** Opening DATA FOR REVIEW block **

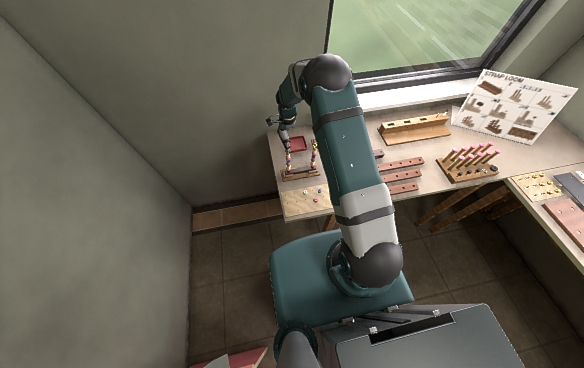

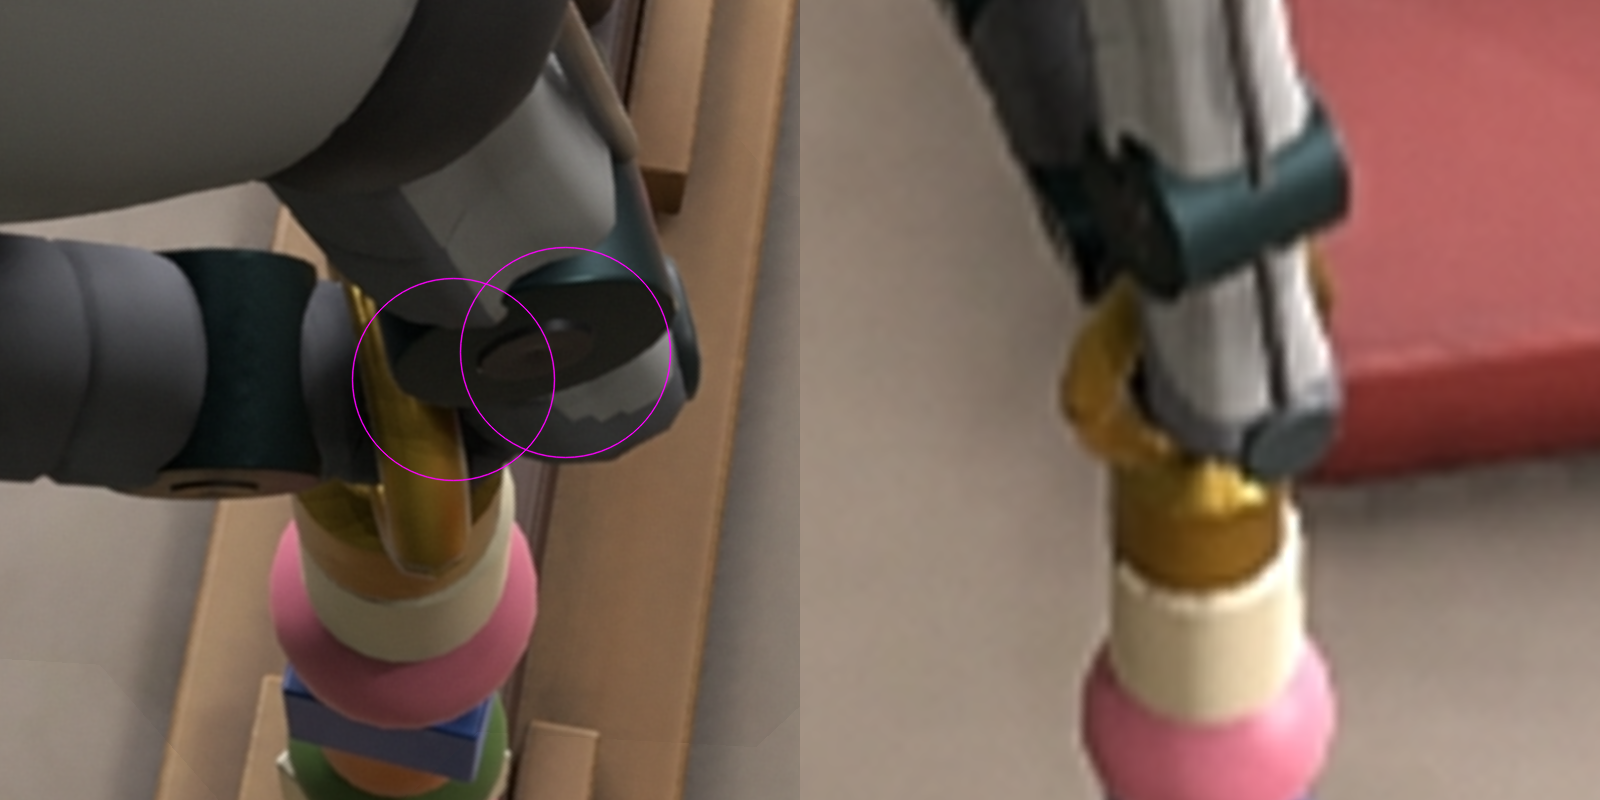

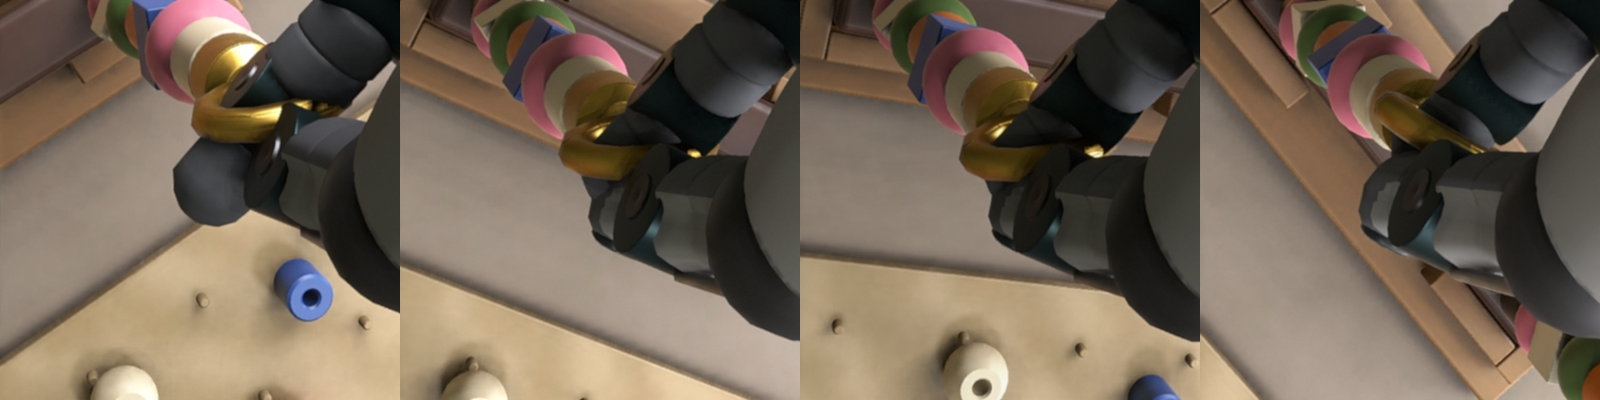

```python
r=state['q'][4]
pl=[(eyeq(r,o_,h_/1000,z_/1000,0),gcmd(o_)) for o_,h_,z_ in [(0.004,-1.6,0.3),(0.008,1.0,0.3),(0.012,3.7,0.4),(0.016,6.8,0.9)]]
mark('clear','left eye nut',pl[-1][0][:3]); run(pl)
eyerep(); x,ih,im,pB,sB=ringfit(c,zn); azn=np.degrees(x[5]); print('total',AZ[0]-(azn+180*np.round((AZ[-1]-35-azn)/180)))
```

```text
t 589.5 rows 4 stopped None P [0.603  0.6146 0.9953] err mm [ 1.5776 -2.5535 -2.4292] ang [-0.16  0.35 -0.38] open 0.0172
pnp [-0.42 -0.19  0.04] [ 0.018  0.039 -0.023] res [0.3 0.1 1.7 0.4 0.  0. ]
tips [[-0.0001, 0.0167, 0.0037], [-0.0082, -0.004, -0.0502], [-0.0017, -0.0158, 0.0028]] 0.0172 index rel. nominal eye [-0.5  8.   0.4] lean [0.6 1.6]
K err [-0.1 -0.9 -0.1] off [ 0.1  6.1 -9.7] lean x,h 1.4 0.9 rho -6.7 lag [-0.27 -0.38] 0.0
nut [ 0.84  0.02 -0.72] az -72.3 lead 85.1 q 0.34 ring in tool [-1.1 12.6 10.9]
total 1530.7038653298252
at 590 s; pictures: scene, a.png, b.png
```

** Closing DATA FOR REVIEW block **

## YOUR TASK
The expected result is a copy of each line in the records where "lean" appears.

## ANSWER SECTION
tips [[-0.0001, 0.0167, 0.0037], [-0.0082, -0.004, -0.0502], [-0.0017, -0.0158, 0.0028]] 0.0172 index rel. nominal eye [-0.5  8.   0.4] lean [0.6 1.6]
K err [-0.1 -0.9 -0.1] off [ 0.1  6.1 -9.7] lean x,h 1.4 0.9 rho -6.7 lag [-0.27 -0.38] 0.0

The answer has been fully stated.